Researchers at the Crick are tackling the big questions about human health and disease, and new findings are published every week.

Our faculty have picked some of the most significant papers published by Crick scientists, all of which are freely available thanks to our open science policy.

Highlights

Astrocytes

Uncovering early hypoxic stress in ALS astrocytes

Researchers at the Crick and UCL have shown that reported that astrocytes show signs of hypoxic stress long before neurons begin to die in ALS. Using stem cells from patients to generate astrocytes carrying ALS-linked mutations in a gene called VCP, which is linked to inherited forms of ALS, the team showed that astrocytes exhibited clear signs of 'pseudo-hypoxia'. This meant they had switched on a low-oxygen response despite being in normal oxygen conditions.
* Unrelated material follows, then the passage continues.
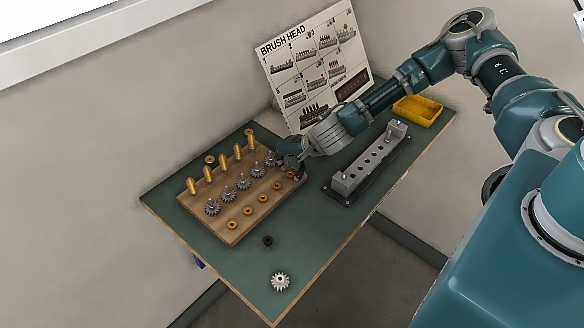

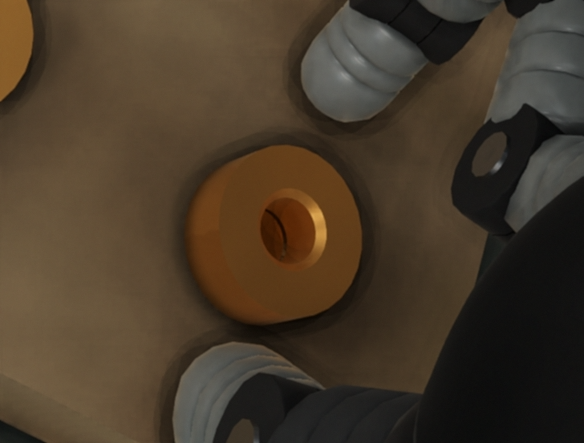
This was driven by HIF-1a, a master regulator of how cells respond to oxygen. Instead of being degraded under normal conditions, it had accumulated in the nucleus and activated genes involved in metabolism, energy production and stress responses. As a result ALS astrocytes showed mitochondrial dysfunction and a reduced ability to support motor neurons. This is particularly exhibited as an inability to correct the mislocalisation of RNA-binding proteins, a well-known molecular hallmark of ALS, compromising neuron survival.

Hypoxic stress is an early pathogenic event in human VCP-mutant ALS astrocytes

Published in Stem Cell Reports

Published

RNA binding protein

Alternative form of key RNA-binding protein preferred in ALS-affected cells

As ALS involves disruption to RNA-binding proteins, which coordinate the movement and metabolism of genetic messages called RNAs, researchers at the Crick and UCL investigated how changes to an RNA-binding protein called SFPQ could underpin some of the disease pathology. They identified an alternative version of the SFPQ protein, which is found in a different cellular location compared to the regular SFPQ protein. The team then found that ALS-affected cells are more likely to produce and use the alternative SFPQ protein rather than the regular one, which mirrors findings in ALS patient tissues that SFPQ is often found in abnormal places in the cell. Finally, they showed that the alternative SFPQ has different behaviour and function, which may underlie hallmarks of the disease in ALS-affected cells. This work suggests that correcting levels of alternative SFPQ might alleviate some of the negative downstream consequences for RNA molecules and ultimately damage to nerve cells in ALS.

An alternative cytoplasmic SFPQ isoform with reduced phase separation potential is up-regulated in ALS

Published in Science advances

Published

3D reconstructions from images of DNA outside (red) or inside (green) the mitochondria (purple) in control neurons on the left and neurons with Alzheimer's disease or FTD mutations on the right.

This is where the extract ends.